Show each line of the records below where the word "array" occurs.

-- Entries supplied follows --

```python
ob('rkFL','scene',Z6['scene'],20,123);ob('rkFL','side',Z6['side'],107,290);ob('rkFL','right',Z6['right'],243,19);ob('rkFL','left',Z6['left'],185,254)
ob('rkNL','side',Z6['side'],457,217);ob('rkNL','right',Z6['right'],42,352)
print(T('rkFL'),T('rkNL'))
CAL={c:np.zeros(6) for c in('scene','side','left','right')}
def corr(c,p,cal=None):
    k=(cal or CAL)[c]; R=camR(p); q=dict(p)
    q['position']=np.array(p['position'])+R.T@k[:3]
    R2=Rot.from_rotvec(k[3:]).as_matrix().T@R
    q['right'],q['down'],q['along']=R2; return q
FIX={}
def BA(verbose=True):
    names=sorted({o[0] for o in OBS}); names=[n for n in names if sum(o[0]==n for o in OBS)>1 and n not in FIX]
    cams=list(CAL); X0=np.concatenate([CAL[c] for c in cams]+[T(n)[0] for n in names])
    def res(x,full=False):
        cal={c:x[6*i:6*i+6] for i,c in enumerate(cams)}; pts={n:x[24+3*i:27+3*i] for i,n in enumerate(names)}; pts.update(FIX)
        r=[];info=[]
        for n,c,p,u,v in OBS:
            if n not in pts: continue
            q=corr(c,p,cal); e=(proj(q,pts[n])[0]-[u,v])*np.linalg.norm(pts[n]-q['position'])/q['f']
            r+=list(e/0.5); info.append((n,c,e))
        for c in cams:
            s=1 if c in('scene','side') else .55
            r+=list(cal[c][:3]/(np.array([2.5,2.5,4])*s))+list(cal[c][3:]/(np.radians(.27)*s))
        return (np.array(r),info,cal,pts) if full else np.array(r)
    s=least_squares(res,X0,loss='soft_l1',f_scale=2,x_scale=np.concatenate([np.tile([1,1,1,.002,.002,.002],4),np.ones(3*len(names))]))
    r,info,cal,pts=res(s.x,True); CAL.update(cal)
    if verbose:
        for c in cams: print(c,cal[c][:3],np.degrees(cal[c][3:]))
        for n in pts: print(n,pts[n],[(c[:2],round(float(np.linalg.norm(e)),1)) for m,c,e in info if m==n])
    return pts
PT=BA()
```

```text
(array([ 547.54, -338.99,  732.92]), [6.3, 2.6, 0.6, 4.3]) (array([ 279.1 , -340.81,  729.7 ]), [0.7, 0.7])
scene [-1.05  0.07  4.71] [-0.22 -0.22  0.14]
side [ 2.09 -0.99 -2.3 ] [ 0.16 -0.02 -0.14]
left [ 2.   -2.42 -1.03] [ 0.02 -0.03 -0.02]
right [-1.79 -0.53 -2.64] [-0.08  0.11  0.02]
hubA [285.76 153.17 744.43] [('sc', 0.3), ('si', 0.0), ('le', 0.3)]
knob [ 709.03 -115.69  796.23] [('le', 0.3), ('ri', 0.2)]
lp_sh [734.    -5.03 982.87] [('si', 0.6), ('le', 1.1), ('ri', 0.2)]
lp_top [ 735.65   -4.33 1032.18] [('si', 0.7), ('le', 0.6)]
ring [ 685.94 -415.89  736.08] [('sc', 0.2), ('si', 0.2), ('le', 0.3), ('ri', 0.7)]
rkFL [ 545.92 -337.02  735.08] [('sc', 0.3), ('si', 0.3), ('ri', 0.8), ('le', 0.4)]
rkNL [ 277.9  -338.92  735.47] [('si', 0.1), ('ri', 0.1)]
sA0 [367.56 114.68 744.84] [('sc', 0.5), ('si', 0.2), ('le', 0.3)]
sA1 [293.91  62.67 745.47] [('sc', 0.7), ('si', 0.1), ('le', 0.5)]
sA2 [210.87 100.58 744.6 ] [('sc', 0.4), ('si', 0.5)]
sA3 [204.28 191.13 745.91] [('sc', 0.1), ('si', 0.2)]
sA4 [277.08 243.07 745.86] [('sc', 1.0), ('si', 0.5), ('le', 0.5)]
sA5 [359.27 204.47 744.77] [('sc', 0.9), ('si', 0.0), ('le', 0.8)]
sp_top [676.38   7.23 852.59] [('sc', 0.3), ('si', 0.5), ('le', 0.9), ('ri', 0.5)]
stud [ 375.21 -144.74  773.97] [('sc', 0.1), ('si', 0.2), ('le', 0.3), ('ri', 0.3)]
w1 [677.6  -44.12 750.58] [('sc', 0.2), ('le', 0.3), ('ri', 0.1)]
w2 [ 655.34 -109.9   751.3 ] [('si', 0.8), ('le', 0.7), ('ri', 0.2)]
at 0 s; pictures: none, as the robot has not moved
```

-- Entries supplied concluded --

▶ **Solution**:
    q['position']=np.array(p['position'])+R.T@k[:3]
            r+=list(cal[c][:3]/(np.array([2.5,2.5,4])*s))+list(cal[c][3:]/(np.radians(.27)*s))
        return (np.array(r),info,cal,pts) if full else np.array(r)
(array([ 547.54, -338.99,  732.92]), [6.3, 2.6, 0.6, 4.3]) (array([ 279.1 , -340.81,  729.7 ]), [0.7, 0.7])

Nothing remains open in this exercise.